The ancient temple is reflected in contemporary Jewish practice and prayer, with holidays structured in part around the pilgrimage schedule. For the most part, though, the ancient rabbis who codified Jewish law following the temple’s destruction in 70 CE sought to create a tradition that would endure without the temple. Various denominations have taken different approaches to the rabbis’ theological stance that the temple can only exist in the age of the Messiah, with some envisioning a literal rebuilding and others viewing a future temple in symbolic terms. While some fringe operators have sought to actually construct a third temple, an endeavor that would require displacing Muslim holy sites, the more mainstream approach is that the conditions for a messianic era can be hastened by the fulfillment of Jewish values and commandments.

An article published on Chabad’s website, for example, discusses the rebuilding of the Third Temple as a literal idea, to be located “on the other side of the Western Wall,” but says, “Outwardly, it doesn’t seem like a good plan for peace, especially considering the location.”

The author, Chabad.org editor Tzvi Freeman, continues, “It seems that when it comes time for all the Jewish people to return to their land, the Temple will need to be built first. Of course, that doesn’t mean you can jumpstart the Messianic Era simply by rearranging the Temple Mount architecture.”

Rabbi Motti Seligson, a Chabad-Lubavitch spokesperson, tweeted a refutation of Carlson’s talking points written by analyst Joel Mowbray. Carlson’s targeting of Chabad, Mowbray claimed, was rooted in Jared Kushner and Ivanka Trump’s past relationship with a Chabad outpost in Washington, D.C., and reflected Kushner’s own role in the negotiations that preceded strikes on Iran.

“Because Chabad is not known to almost anyone outside of the Jewish community, it makes for an easy target of dark conspiracy theories,” Mowbray wrote. He argued that, contrary to Carlson’s claims, the way Chabad seeks to bring about the Third Temple is “through acts of kindness. Truly by doing good deeds in order to ‘merit’ God rebuilding the Jewish holy site.”

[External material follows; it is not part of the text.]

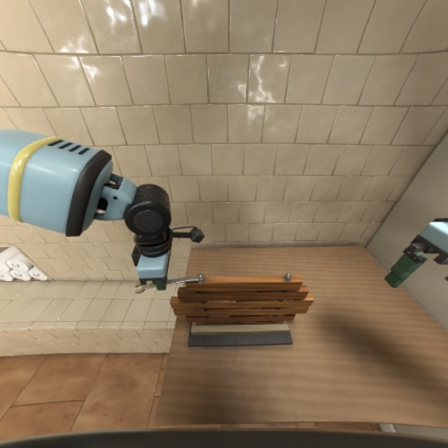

“It has nothing to do with tearing down an Islamic holy site, let alone starting a holy war,” he continued. “It’s a prayer asking God to return us to the elevated state of spirituality that existed during the time of the Temple, and more importantly, for Him to send ‘Moshiach,’ or the Messiah.”

Personal testimonies about Chabad’s more everyday impacts resounded on Thursday as Jews around the world responded to Carlson’s attacks. Daniella Greenbaum Davis, a Jewish commentator and former producer on “The View,” shared personal accounts on social media of Chabad stocking her with Jewish texts after she suffered pregnancy losses.

“Geopolitical masterminds responsible for the Iran war? Not so much,” Greenbaum Davis wrote on X. “Just the kindest people you will ever meet who believe they are put here on this earth to spread goodness and godliness and help anyone, with anything, at anytime.”

Those kinds of sentiments, Seligson said in an interview, were a positive takeaway for Chabad from this entire episode.

“The outpouring of support and, really, love coming from all segments of the Jewish community and well beyond is really a testament to how Chabad has enriched so many millions of people’s lives and helped change the world for the better,” he said.

Some in Chabad, which is famous for finding the silver lining in bad situations and for being willing to venture to the most distant corners of the Jewish world, had fun with Carlson’s callout. San Antonio-based Chabad rabbi Levi Teitel, known for cracking jokes online, posted on X that the sect would soon be opening “Chabad of Tucker Carlson’s Brain.”